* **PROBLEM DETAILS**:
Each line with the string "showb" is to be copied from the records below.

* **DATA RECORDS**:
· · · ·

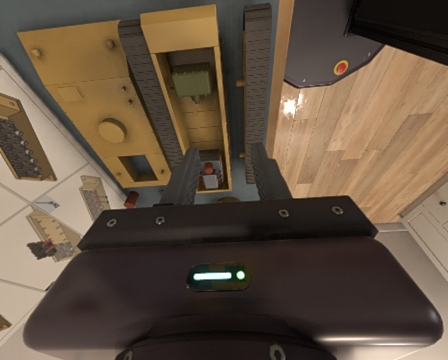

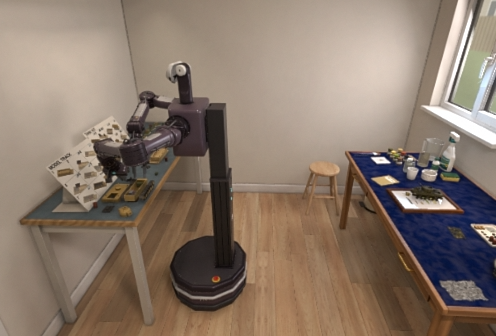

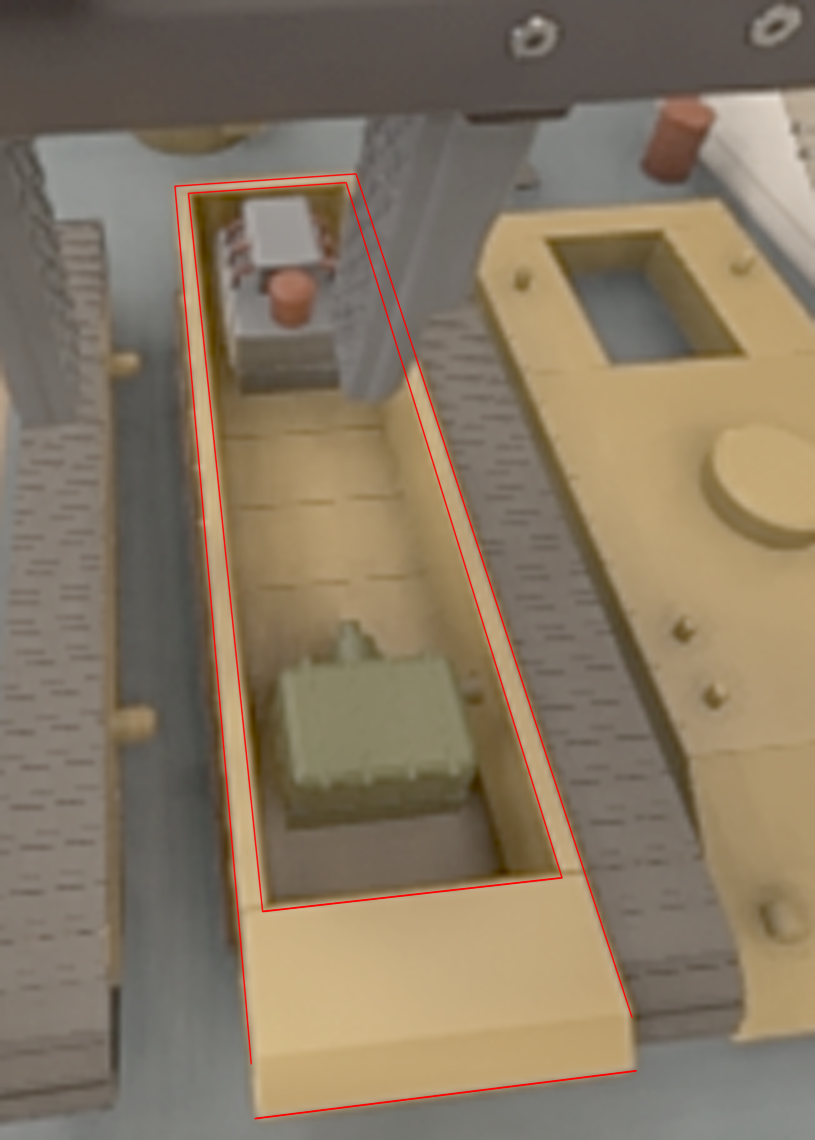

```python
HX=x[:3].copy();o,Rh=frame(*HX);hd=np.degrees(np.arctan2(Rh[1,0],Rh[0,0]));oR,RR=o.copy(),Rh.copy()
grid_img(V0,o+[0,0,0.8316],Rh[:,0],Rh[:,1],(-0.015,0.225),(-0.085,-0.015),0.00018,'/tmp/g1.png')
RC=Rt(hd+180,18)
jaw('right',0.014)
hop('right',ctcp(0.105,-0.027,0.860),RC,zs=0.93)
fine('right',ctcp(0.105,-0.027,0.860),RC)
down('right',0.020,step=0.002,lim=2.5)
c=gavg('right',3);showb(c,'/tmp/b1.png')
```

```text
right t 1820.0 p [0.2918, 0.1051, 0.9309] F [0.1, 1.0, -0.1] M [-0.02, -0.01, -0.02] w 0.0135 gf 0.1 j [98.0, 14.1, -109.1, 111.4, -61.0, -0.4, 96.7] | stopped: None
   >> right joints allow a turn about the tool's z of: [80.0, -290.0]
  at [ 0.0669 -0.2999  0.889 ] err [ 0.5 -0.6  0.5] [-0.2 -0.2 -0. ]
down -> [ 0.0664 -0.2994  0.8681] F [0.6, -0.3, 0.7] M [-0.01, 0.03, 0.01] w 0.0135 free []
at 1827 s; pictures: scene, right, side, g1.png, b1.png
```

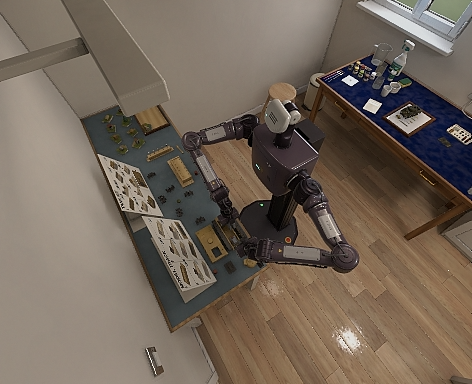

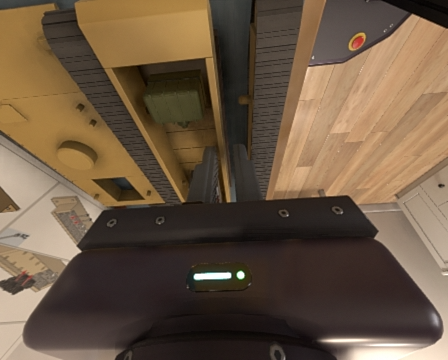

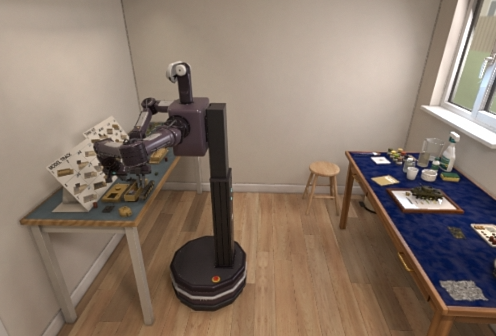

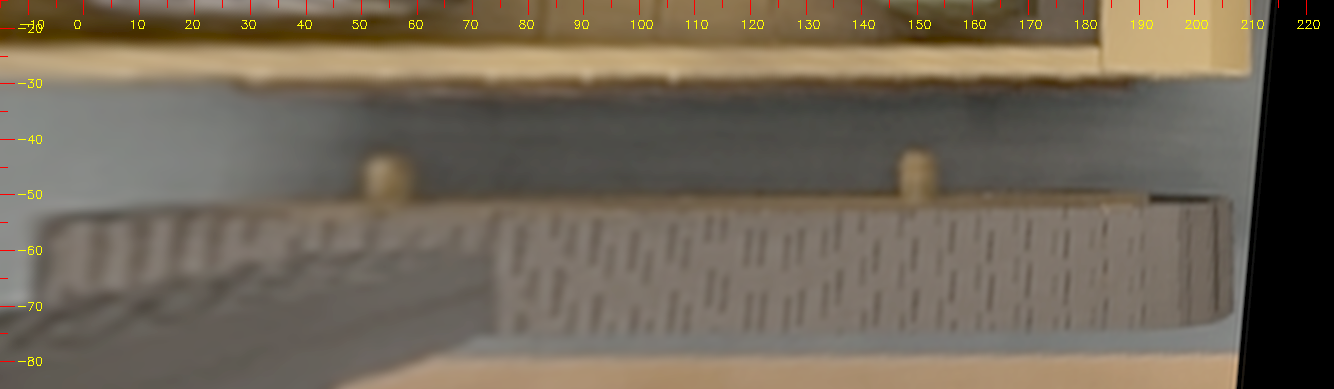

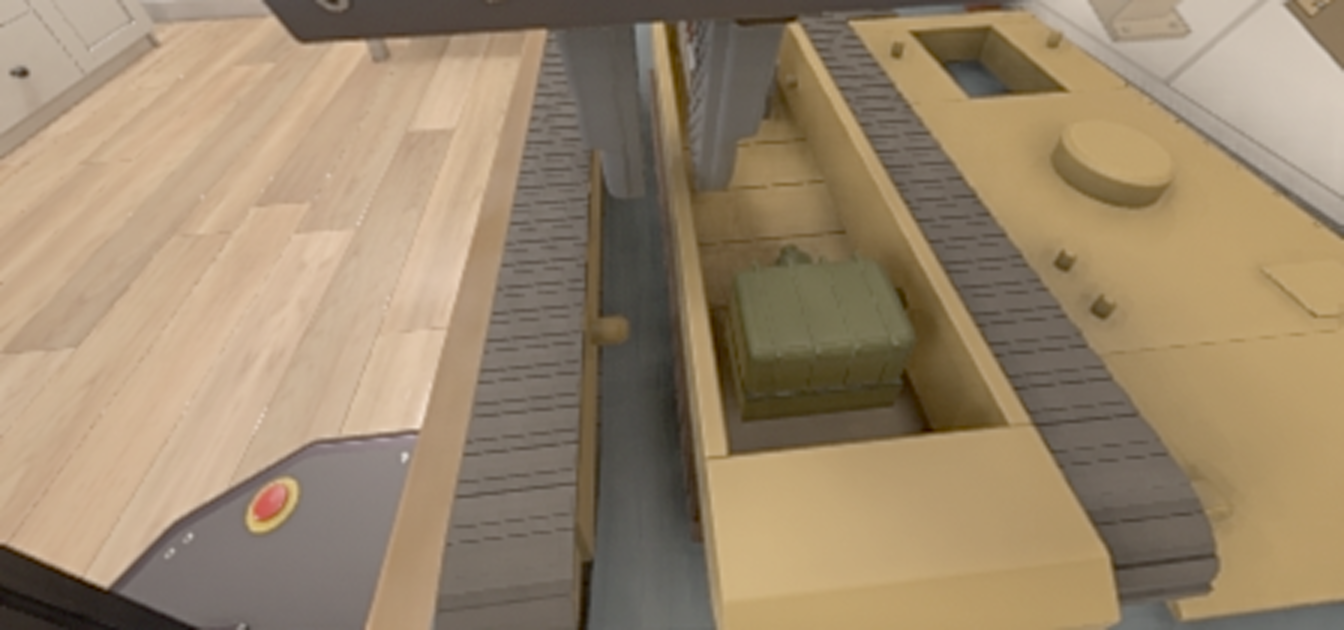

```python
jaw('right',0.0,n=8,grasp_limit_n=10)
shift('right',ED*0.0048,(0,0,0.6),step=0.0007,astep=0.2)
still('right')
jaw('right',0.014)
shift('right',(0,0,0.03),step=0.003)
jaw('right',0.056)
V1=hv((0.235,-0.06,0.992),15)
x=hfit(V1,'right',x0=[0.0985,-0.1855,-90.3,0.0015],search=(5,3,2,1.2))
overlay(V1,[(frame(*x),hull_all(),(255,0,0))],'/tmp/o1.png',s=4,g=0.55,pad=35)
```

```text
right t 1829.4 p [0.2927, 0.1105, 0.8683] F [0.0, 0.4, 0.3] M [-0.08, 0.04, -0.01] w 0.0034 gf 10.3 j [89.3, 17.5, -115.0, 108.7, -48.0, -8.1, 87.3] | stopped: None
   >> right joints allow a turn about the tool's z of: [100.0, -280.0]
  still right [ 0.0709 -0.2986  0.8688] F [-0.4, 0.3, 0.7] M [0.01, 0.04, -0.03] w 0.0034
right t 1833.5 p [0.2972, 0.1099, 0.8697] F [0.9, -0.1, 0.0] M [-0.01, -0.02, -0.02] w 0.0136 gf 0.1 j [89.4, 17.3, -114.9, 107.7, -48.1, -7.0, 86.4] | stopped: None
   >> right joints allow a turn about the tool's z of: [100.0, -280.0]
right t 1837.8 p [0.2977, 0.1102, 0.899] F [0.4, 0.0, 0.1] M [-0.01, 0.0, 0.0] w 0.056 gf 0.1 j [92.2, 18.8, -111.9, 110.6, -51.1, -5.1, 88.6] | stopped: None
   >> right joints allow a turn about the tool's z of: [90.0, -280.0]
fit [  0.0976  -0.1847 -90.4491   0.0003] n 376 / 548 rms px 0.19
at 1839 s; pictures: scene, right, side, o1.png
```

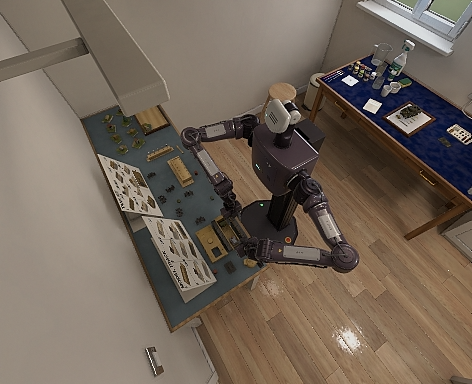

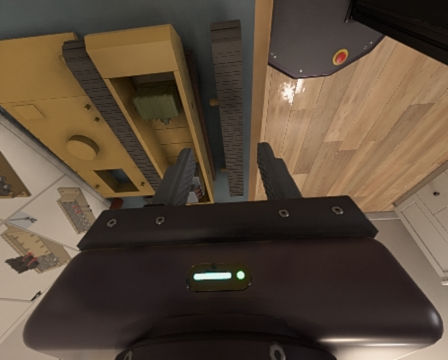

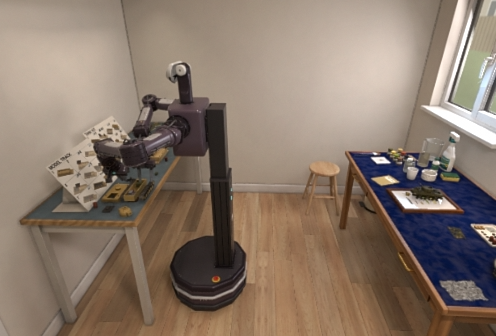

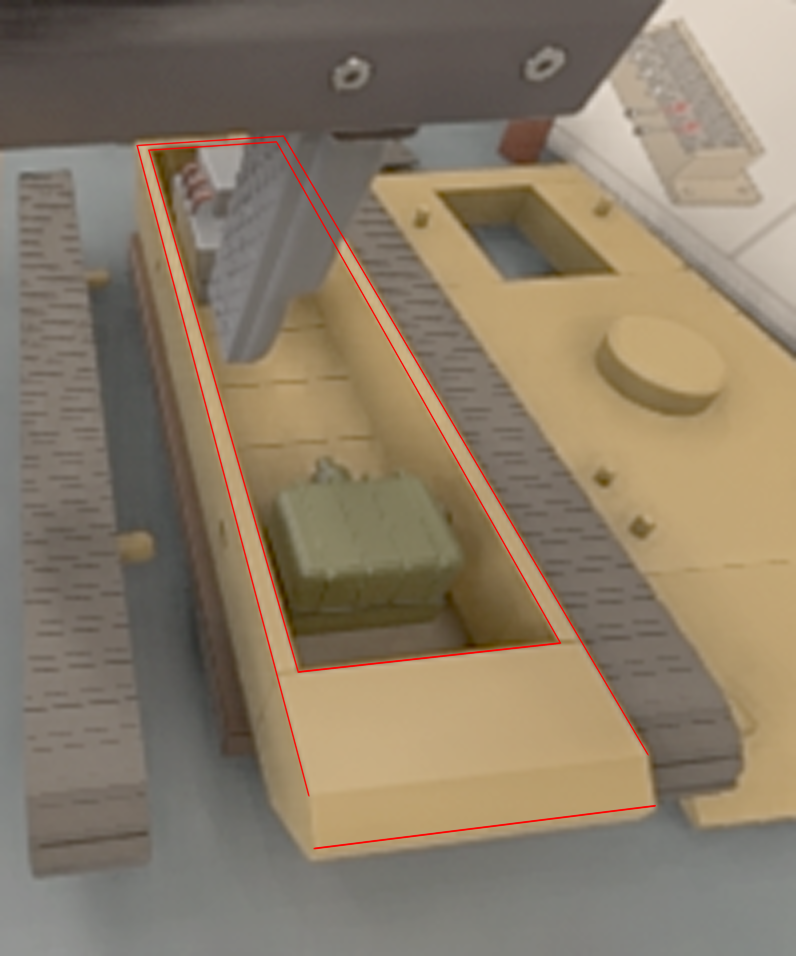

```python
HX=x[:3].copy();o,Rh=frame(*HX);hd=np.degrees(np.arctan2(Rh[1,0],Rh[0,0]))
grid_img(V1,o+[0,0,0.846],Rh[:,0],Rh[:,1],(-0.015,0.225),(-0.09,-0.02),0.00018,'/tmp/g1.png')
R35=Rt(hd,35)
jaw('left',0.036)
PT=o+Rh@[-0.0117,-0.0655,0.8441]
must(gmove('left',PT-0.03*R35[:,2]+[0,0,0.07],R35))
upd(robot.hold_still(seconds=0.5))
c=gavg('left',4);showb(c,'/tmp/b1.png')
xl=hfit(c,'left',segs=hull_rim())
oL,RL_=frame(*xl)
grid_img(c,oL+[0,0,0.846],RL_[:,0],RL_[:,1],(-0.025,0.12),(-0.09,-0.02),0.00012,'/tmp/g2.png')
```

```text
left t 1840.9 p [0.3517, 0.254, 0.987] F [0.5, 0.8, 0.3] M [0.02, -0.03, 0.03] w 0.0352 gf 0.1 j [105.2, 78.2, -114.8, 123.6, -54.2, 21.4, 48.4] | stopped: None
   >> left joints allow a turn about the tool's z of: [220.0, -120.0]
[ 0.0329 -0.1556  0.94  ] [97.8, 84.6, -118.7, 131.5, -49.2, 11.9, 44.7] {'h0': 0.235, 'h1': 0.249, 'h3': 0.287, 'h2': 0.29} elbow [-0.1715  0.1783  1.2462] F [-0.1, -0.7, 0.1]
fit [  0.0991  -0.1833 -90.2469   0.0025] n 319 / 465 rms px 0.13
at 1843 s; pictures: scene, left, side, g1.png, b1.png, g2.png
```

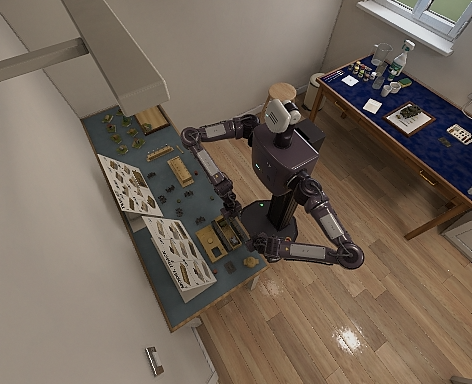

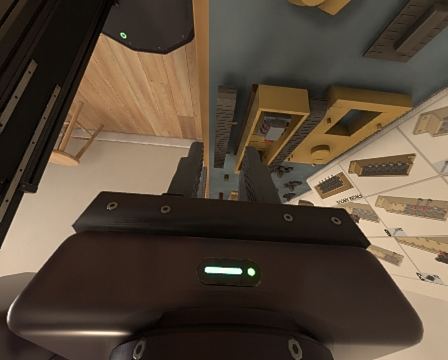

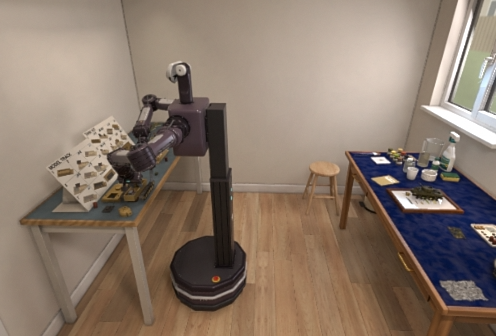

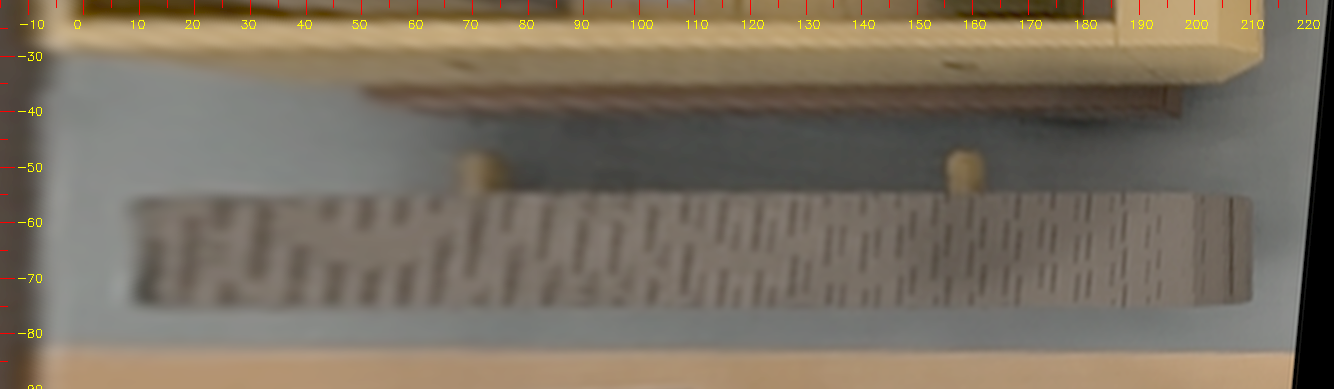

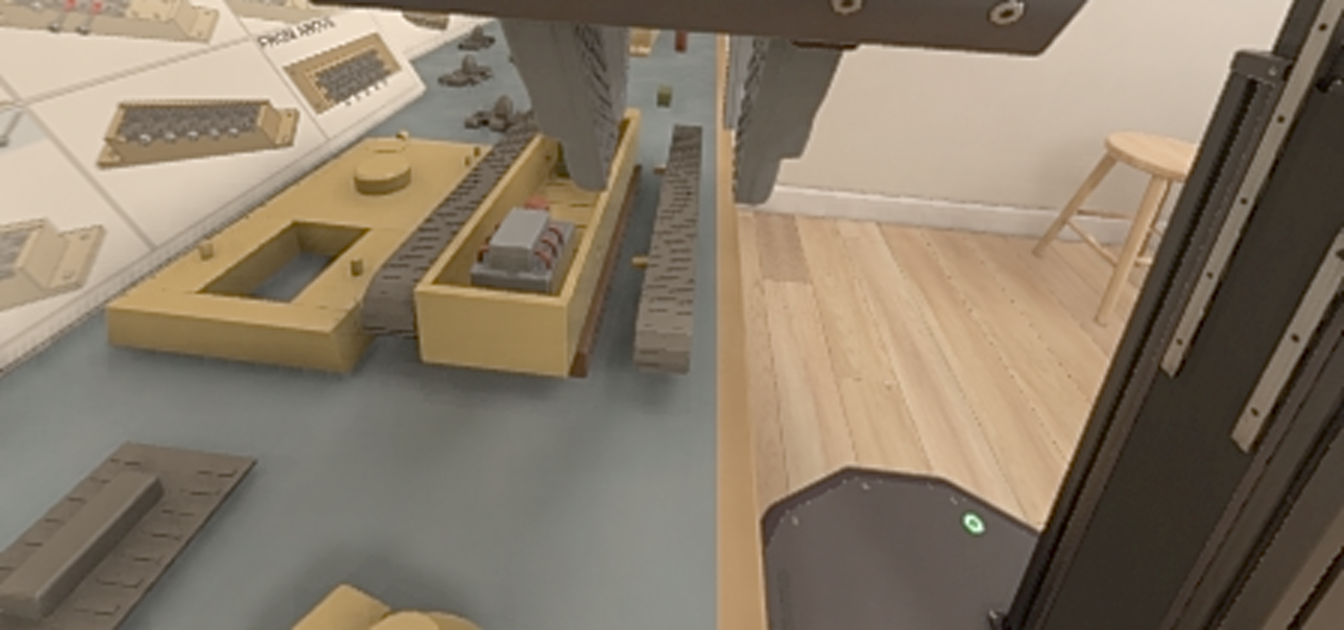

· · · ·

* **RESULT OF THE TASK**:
c=gavg('right',3);showb(c,'/tmp/b1.png')
c=gavg('left',4);showb(c,'/tmp/b1.png')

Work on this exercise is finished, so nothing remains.